Do you feel that your programming language is too bloated? I do, and I know I am not alone.
Let's take a look at Java. You may ask - what do you mean, when you say Java? Ah, good question. There is Java, the language, as described in the spec. Java the Standard. Don't you wonder where's the new edition of the book, BTW? Anyway, then there's mini-edition, enterprise edition, real-time Java... there's a huge stack of official/certified technologies (e.g. all the JEE stuff - is JSP or JSF Java? is JPQL?), for which there are often multiple vendors. That's not all, there are all the popular open-source frameworks that don't bother getting Sun's approval, and yet they possess lion-share of the market (e.g. Eclipse, Spring). There's no chance to even keep track of all this, forget mastering. And yet, I don't feel that I have all I need. I have all that, and yet I can't write a descent program the way I'd like to, because I am missing some core features. What? Let's see - how about proper modularity, closures, tuples, local type inference, properties...

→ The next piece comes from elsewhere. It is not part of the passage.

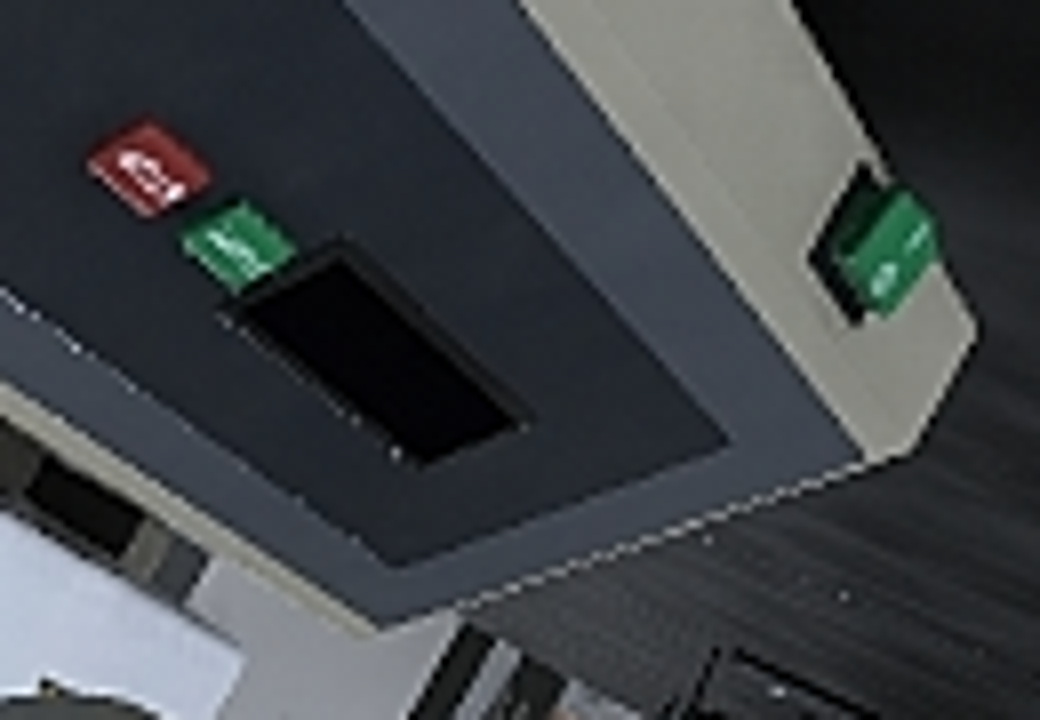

Java made the grade in expanding layer by layer - to the extent where it reminds me the state of the Earth in Wall-E. If you haven't seen the movie, I'll just say that the Earth drowned in human-produced garbage, and the garbage made it inhabitable for anything organic. The garbage in Java makes it impossible for the core, organic features of the language to grow. In the movie, people are leaving, and robots stay back to clean up - now you make the analogy.
As a Java programmer I really identify with Wall-E. Moving tons of garbage around, day after day, in a desperate attempt to clean up the world - something obviously impossible. And man, I'd love to be that flying-iPod-looking Eve from outer space. She's so strong, so modern, so clean and shiny... And she has a mission!

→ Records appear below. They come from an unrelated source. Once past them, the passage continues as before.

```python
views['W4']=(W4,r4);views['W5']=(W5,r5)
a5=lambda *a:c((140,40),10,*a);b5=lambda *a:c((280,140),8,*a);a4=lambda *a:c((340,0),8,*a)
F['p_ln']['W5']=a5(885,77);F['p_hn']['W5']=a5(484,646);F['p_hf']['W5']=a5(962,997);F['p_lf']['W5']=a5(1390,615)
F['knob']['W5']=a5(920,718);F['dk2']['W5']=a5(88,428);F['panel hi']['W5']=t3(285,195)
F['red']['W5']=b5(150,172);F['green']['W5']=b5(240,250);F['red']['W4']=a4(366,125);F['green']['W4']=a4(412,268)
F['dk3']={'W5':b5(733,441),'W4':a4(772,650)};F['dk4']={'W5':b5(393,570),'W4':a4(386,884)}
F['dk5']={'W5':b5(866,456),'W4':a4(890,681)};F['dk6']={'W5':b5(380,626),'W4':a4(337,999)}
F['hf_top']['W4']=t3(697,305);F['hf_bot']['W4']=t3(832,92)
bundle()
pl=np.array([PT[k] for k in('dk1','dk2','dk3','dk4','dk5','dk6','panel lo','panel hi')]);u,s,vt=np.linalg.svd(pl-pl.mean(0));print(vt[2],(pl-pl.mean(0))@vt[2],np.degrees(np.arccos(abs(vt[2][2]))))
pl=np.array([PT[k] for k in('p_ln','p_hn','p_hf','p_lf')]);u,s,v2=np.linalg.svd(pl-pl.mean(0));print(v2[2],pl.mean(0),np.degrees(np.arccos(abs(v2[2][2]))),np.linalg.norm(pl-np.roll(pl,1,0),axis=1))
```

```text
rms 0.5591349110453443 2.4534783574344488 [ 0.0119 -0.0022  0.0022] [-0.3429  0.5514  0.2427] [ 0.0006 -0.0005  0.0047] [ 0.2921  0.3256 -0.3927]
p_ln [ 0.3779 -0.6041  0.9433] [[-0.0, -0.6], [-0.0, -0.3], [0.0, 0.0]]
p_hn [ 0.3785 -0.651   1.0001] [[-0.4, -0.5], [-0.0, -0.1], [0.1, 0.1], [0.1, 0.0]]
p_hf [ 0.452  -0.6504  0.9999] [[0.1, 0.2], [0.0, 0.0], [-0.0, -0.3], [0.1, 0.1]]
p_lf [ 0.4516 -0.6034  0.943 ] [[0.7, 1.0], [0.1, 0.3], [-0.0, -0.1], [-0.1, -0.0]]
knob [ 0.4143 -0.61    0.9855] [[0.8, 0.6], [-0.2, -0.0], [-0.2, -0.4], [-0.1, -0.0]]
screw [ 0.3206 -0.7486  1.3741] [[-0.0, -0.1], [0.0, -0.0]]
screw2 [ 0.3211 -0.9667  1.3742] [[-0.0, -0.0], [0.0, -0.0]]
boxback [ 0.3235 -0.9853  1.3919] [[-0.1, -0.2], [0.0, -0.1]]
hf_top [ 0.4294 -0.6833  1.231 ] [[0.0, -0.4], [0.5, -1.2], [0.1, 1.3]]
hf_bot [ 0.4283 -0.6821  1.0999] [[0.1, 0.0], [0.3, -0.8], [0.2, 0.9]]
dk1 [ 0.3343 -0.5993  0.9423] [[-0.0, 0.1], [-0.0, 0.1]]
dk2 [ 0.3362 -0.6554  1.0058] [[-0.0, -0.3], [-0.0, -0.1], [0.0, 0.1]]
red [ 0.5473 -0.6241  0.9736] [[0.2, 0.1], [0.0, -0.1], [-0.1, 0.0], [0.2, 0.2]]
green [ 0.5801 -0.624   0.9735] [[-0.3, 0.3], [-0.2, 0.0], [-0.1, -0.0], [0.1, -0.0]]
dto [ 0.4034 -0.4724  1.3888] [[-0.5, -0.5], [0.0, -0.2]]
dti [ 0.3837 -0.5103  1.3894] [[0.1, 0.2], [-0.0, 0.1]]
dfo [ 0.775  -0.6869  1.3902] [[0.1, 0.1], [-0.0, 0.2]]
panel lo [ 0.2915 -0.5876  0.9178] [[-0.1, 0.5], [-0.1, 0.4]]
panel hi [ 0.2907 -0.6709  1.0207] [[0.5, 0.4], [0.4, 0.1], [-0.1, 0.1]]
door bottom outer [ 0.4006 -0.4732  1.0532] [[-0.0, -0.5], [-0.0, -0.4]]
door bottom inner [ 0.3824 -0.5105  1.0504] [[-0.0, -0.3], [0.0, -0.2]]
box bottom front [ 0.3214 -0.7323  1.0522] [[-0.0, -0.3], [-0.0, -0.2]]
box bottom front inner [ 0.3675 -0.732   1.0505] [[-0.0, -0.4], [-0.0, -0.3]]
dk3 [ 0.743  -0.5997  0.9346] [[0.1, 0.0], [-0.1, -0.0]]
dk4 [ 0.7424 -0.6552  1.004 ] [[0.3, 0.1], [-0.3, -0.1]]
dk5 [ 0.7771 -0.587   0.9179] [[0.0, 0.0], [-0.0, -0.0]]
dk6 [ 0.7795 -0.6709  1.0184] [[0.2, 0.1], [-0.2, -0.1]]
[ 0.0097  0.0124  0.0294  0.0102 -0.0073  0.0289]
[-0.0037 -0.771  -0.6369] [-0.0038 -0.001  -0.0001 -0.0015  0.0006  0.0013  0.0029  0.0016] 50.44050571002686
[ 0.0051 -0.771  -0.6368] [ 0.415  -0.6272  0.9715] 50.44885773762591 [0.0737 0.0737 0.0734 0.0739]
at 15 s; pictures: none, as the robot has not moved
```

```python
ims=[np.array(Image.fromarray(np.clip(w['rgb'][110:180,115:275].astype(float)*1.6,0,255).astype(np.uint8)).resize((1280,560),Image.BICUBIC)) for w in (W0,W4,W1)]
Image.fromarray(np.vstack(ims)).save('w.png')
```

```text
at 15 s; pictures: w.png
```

If Wall-E is my Java, then my Eve is no doubt Newspeak.
So what does it mean in a wider sense of programming languages? I think good language should have a small core, as little redundancy as possible. And it should grow from then on. Here's Guy Steel at OOPSLA '98:
I think that the best way of growing is via internal domain specific languages, DSLs, - you don't change the core language, yet you cover more and more domains. Anders Hejlsberg also talked about it at the recent PDC conference - adding features as a DSL; and then, if the DSL is very successful and popular, add syntactic sugar to the core language, as they did with LINQ. I don't think that you need that latter part if your language is well suited for DSLs to begin with. So the language should have a small core and be well suited for DSLs. Java isn't DSL-friendly. Scala is much better, e.g. the Actors library. Haskell, Ruby and of course Smalltalk are really good at it.
The last part is getting rid of garbage as you grow, and again, Gilad has an idea how to do that.
DSLs are for making languages bear-able.
- For I am a bear of very little brain and long words confuse me. [Milne 1926]
The premise of this subject is that computers should adapt to the ways of people, and not the other way around.
2 comments:
Yardena,
I think the analogy is great. I really like it. Comparing current Java with current Newspeak really feels like Wall-E vs. Eve.
Nonetheless, I find it hard to believe that Newspeak will remain cute, clean, and elegant (that is: Eve like), if it becomes a popular mainstream language.
Popularity means a great deal of extra vocabulary that will be introduced either as libraries or as user-built language extensions. Some of these extra words will be so widely used that they will effectively become part of the language, even if they are not officially endorsed into the specs. I am afraid that a successful language is bound to eventually grow and lose its elegance.
str.matches("\\\\\\\\\\."); // two literal backslashes and a dot. I HATE JAVA.
Ever looked at the concatenative languages (Forth, Joy, Factor)? As suited for DSL creation as it gets. A word of warning: my own attempt to jump on the Factor bandwagon failed miserably, when after some 20 hours I *still* couldn't iron out all the stack-related bugs in a 500-lines program.